視野検査

視野検査と聞くと緑内障で定期検査をしている方は、「あの光は見えたらスイッチを押す、あの検査でしょう」って思う検査があるかもしれません。

視野検査にはいくつか種類があります。さけみ眼科で行っている検査を紹介していきたいと思います。

ハンフリー視野検査とゴールドマン視野検査

どちらも中心のオレンジの光をじっと見ている状態で、視界の中に光を感じたら応答することで、自覚的にどのくらいの明るさがどの範囲で見えているかを調べます。2台の機械が写っている画像の右側がゴールドマン視野検査で、これはドームの反対側に検査員が座り、光を感じることができない場所から感じる場所に手動で光の視標を動かしていきます。その人が光を感じるすべての範囲を動く光で検査します。

左側のハンフリー視野検査は、ドーム内で光は動かず、検査位置で点滅します。緑内障で定期検査をされている方の多くはこのハンフリー視野検査で中心視野30度の検査をしていると思います。また緑内障が進むと、中心視野10度の検査をします。

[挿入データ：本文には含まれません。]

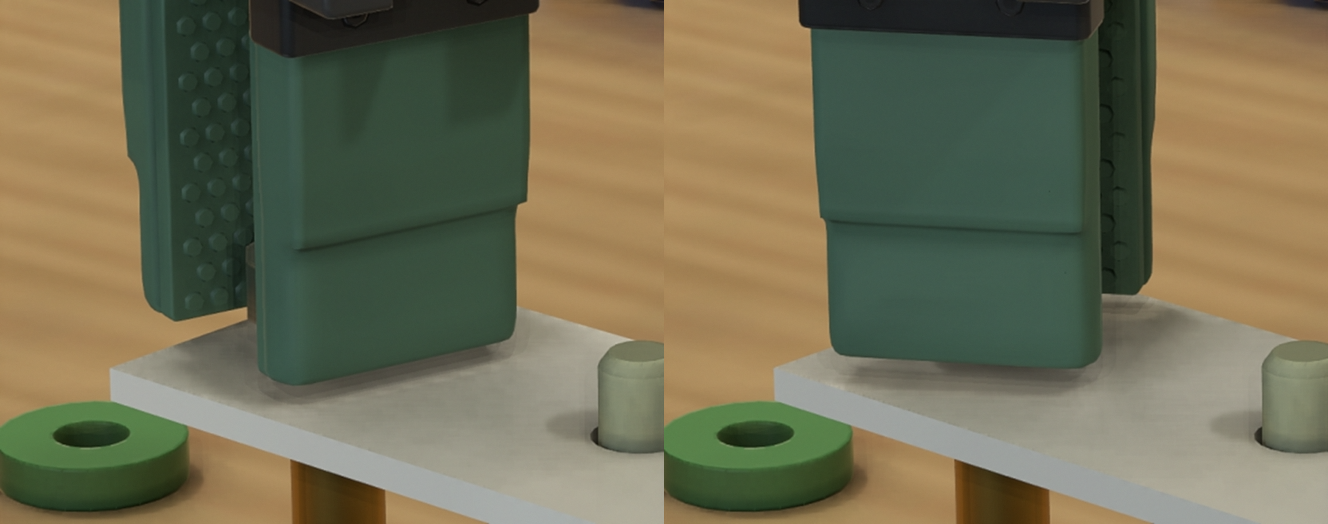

でも、中心視野30度とか10度とか言われてもピンと来ないかもしれません。

私が顔の前に餅網を持っている画像を見てください。顔前30㎝の位置で直径30㎝の餅網を持って中心部を見たとき、餅網全体が中心視野30度の範囲、青いモールで囲った部分が中心視野10度の部分です。ちなみに人が見える範囲は外側(耳側)に約100度、内側(鼻側)は約60度、上方向約60度、下方向に約70度です。

Amsler Charts・M-Charts

アムスラー検査は中心視野10度の視野検査、この等間隔にひかれた方眼の見え方で簡単に見え方のゆがみや、暗点と呼ばれる見えない部分の検出ができます。患者様がこの辺がザルのように飛び出して見えるとか、餅網のように波打って見えるとか、この辺がグレーががって線が見えないなど語源化した訴えを、検査員が検査用紙に図面化します。画伯が生まれる検査でもあります。でも、安心してください、画伯が図面化できないところは言葉でも説明書きしてくれるので医師にきちんと伝わってます。

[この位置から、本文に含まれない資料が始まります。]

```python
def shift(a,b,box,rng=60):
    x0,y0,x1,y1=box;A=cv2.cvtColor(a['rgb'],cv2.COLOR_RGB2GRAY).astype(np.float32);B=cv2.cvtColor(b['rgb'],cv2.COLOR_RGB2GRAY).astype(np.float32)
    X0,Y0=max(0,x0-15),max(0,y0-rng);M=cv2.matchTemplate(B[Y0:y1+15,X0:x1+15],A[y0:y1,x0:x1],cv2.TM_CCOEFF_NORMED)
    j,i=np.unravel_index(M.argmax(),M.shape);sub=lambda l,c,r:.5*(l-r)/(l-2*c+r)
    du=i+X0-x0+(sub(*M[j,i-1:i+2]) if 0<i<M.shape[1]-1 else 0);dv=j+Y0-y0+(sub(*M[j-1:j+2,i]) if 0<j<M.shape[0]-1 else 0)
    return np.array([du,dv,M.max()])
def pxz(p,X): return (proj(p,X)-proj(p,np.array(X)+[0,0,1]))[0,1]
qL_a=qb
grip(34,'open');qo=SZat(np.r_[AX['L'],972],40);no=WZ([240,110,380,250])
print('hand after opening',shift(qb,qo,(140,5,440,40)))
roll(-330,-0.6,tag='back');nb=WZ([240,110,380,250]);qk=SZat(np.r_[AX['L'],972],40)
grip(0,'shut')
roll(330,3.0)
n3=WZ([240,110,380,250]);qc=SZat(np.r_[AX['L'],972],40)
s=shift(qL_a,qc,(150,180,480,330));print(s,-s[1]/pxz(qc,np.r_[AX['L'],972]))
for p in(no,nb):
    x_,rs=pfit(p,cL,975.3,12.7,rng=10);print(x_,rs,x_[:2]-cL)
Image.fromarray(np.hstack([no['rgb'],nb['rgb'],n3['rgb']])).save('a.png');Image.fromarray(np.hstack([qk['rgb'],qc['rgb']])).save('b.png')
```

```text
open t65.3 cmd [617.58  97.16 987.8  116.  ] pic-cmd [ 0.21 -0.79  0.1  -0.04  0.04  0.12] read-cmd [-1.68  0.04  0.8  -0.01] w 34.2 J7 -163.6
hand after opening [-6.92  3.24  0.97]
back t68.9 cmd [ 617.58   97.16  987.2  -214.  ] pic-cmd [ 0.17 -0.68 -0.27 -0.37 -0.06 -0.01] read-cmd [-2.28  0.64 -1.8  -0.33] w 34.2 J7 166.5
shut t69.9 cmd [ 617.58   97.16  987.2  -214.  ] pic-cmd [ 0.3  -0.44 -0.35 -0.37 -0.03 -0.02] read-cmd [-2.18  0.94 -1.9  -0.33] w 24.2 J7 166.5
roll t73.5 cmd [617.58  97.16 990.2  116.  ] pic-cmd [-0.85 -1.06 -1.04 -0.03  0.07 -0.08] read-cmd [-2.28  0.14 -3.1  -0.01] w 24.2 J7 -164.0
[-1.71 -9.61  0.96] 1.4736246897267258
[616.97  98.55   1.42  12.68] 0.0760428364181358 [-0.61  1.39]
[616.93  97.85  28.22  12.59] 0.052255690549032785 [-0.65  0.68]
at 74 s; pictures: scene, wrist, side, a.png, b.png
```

変視と呼ばれるゆがみは直線から、徐々に間隔を広げた点線を見ていくとだんだんゆがみを感じなくなります。どのくらいの間隔の点線でゆがみを感じなくなるかを検出する検査が右側のM-チャートです。

最近ではOCT検査で視神経や網膜の状態を詳しく調べることができ形の変化】を見ることができます。一方視野検査は【実際の見え方】という機能を調べます。

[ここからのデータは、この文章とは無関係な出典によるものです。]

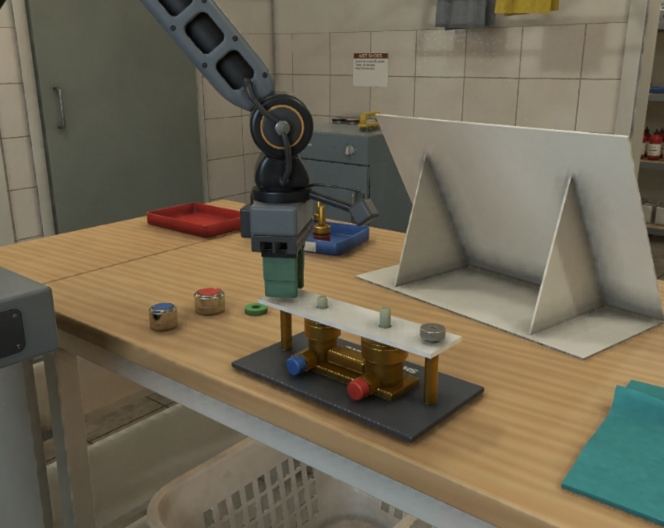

例えば緑内障では、OCT検査で視神経の傷みが見つかっても、視野検査では異常がまだ出ていないことがあります。逆に視野検査では変化が出ていても、OCT検査だけではわかりにくい場合もあります。そのため両方の検査を組み合わせて経過を見ていくことがとても重要になるのです。

視野検査で「まだ異常は出ていませんね。定期的に経過を見ていきましょう」というと”まだ”視野に異常は出ていないという結果に安心してしまい定期検診に来なくなる方がいます。しかし、OCT検査では視神経の傷みが始まっているという事実があるのです。今回の視野結果では異常がなかったとしても、定期的な検診がとても大事です。

緑内障はゆっくり進行する病気ですから、気付かないうちに進行して視野に変化が出てしまうと、一度傷んだ視神経は残念ながら元には戻りません。

医師が定期検査で経過を見ていきましょう。と言ったときはこのような意味があります。定期検査に通うことをお勧めします。